The guidance also clarifies the Article 13(10) path: manufacturers can stop patching older versions if users can upgrade free of charge to a supported version. "Additional costs" in this context means mandatory hardware purchases — routine testing, reconfiguration, or deployment effort on the user's part does not qualify.
For detailed planning strategies, see our Support Period Planning guide.
7. Risk Assessment: Internal Risk Appetite Is Irrelevant
The Commission is unambiguous: risk assessments under the CRA must be based on objective cybersecurity criteria, not on the manufacturer's internal risk appetite. Specifically:
- Commercial strategy and cost considerations do not factor into cybersecurity risk assessment.
- You cannot transfer cybersecurity risk to users through documentation, disclaimers, or terms of service.
- If identified risks cannot be addressed through technical or organisational measures, the product may need design changes before it can be placed on the market.
This is a significant statement. It means a manufacturer cannot knowingly ship a product with unmitigated cybersecurity risks simply because the business has "accepted" that risk.
For an overview of compliance cost implications, see our Compliance Cost Estimation guide.
8. Known Exploitable Vulnerabilities
The guidance clarifies what "known" means in the context of the CRA's requirement to ship products without known exploitable vulnerabilities:
- Listed in public databases: EU Vulnerability Database, CVE/MITRE, NVD.

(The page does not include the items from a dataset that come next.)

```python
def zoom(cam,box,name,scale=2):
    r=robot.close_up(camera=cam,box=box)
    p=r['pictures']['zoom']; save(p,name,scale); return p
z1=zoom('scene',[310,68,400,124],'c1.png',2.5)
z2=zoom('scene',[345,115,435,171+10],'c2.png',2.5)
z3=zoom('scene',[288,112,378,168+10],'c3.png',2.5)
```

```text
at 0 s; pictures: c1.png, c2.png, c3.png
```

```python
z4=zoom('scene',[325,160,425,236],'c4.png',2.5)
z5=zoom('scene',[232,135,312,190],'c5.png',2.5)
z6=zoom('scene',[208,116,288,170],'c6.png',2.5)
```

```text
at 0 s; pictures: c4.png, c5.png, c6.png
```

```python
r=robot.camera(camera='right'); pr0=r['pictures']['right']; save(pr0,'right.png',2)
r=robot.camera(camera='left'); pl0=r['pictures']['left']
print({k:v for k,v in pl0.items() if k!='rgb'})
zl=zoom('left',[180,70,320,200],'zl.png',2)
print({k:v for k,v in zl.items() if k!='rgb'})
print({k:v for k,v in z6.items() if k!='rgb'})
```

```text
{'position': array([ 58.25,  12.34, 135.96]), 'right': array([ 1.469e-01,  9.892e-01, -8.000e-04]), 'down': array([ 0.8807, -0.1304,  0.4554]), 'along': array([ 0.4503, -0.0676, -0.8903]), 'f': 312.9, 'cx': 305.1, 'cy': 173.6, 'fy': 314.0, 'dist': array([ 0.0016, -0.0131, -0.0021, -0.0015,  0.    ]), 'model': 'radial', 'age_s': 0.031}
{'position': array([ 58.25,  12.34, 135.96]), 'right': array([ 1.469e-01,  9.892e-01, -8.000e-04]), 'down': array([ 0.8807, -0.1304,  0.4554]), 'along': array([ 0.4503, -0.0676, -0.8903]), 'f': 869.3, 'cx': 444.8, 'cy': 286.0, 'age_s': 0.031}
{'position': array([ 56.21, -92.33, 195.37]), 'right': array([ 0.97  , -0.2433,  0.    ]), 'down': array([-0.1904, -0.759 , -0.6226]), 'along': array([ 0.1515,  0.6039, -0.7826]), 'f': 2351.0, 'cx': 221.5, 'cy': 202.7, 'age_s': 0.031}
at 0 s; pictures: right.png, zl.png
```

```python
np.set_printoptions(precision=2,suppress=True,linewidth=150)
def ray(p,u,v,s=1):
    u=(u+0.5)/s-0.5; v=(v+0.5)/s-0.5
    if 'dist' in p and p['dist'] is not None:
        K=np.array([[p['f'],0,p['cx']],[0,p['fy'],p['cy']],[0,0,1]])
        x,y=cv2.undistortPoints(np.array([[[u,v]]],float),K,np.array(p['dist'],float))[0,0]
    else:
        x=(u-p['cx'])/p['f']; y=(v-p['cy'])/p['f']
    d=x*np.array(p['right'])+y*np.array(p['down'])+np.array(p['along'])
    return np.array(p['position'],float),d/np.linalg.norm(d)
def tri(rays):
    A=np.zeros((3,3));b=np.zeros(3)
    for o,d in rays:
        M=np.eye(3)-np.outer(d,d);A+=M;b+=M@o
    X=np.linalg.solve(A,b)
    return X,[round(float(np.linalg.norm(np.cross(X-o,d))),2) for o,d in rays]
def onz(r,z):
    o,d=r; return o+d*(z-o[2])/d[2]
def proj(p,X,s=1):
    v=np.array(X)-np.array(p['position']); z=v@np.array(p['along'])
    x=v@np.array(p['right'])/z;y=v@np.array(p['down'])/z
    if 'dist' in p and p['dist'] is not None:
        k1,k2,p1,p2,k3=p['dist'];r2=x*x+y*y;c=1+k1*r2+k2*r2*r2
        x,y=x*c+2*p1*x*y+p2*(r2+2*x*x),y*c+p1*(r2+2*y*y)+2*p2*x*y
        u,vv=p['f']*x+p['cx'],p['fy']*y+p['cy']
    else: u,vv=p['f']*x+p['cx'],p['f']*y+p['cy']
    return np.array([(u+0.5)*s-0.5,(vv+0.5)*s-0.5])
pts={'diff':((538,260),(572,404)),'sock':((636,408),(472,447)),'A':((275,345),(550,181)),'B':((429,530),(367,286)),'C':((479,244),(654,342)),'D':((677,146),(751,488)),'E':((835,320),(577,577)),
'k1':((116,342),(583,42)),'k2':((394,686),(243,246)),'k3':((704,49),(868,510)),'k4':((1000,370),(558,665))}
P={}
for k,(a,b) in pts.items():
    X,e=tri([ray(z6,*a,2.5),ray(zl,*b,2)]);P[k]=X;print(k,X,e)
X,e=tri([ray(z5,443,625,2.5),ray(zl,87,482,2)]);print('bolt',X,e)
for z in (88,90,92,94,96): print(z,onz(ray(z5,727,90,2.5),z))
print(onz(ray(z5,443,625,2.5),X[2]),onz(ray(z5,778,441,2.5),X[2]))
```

- Disclosed via non-public channels: coordinated vulnerability disclosure programs, internal security testing, third-party penetration testing.
- Prominently reported in reliable media outlets: a major vulnerability covered by mainstream cybersecurity publications qualifies as "known."
Manufacturers get a limited investigation window to confirm whether a reported vulnerability actually applies to their product. But "investigation" is not a loophole — the clock runs from awareness, and delays will be scrutinised.
For practical guidance on vulnerability documentation, see our VEX Guide.
9. Reporting Obligations (September 2026)
The September 2026 reporting obligations are the first CRA deadline with real enforcement teeth. The guidance confirms the timeline structure:
- 24 hours: Early warning to ENISA after becoming aware of active exploitation
- 72 hours: Detailed notification with technical indicators
- 14 days: Final report for vulnerabilities / 30 days for incidents
"Aware" means reasonable certainty after an initial assessment — not full forensic confirmation. If you have credible evidence of active exploitation, the clock is ticking.
On user notification: the Commission confirms this should be risk-based and proportionate. There is no mandatory public disclosure requirement if disclosure would increase security risk.
For a full walkthrough of the reporting process, see our ENISA 24-Hour Reporting guide. For the complete compliance timeline, see our Implementation Timeline.
What This Means for You
This guidance does not change what the CRA requires. But it changes how much guesswork is involved. Manufacturers now have concrete tests (RDPS), concrete examples (substantial modifications), and concrete timelines (reporting) to work with.
Three immediate actions:
- Run the RDPS test on every cloud service your product depends on. CRA Evidence automates this assessment as part of its product risk analysis.
- Review your update process against the four substantial-modification questions. Build them into your release checklist.
- Prepare for September 2026 reporting. Internal triage processes, escalation paths, and report templates need to be in place before the deadline.
The feedback period is open via the Better Regulation portal. If you have views on the guidance, now is the time.
For a step-by-step approach to CRA readiness, see our Startup Compliance Guide.
This article is based on draft Communication Ares(2026)2319816, dated March 3, 2026. This guidance has not yet been formally adopted by the European Commission and will be finalised once all EU language versions are available.